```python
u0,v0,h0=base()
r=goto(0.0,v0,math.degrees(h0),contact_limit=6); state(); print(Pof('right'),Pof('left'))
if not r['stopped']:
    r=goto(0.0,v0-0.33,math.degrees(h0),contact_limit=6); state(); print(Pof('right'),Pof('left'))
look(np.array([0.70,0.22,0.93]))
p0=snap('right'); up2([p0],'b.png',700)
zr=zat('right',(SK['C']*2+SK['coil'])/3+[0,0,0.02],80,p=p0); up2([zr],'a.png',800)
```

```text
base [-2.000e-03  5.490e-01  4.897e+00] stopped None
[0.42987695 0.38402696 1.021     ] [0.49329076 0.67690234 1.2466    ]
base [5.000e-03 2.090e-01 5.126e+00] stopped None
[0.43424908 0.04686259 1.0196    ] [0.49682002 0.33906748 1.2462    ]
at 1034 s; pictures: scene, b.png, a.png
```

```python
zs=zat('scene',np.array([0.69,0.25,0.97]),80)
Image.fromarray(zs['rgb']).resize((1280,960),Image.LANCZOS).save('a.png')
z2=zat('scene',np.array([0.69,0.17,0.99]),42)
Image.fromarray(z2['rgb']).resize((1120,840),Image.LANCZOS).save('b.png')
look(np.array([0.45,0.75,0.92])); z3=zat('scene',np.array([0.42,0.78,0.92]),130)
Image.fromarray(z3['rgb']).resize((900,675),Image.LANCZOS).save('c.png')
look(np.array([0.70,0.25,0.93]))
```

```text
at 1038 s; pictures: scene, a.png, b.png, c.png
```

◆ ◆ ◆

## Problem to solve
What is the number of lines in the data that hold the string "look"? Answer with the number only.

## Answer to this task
3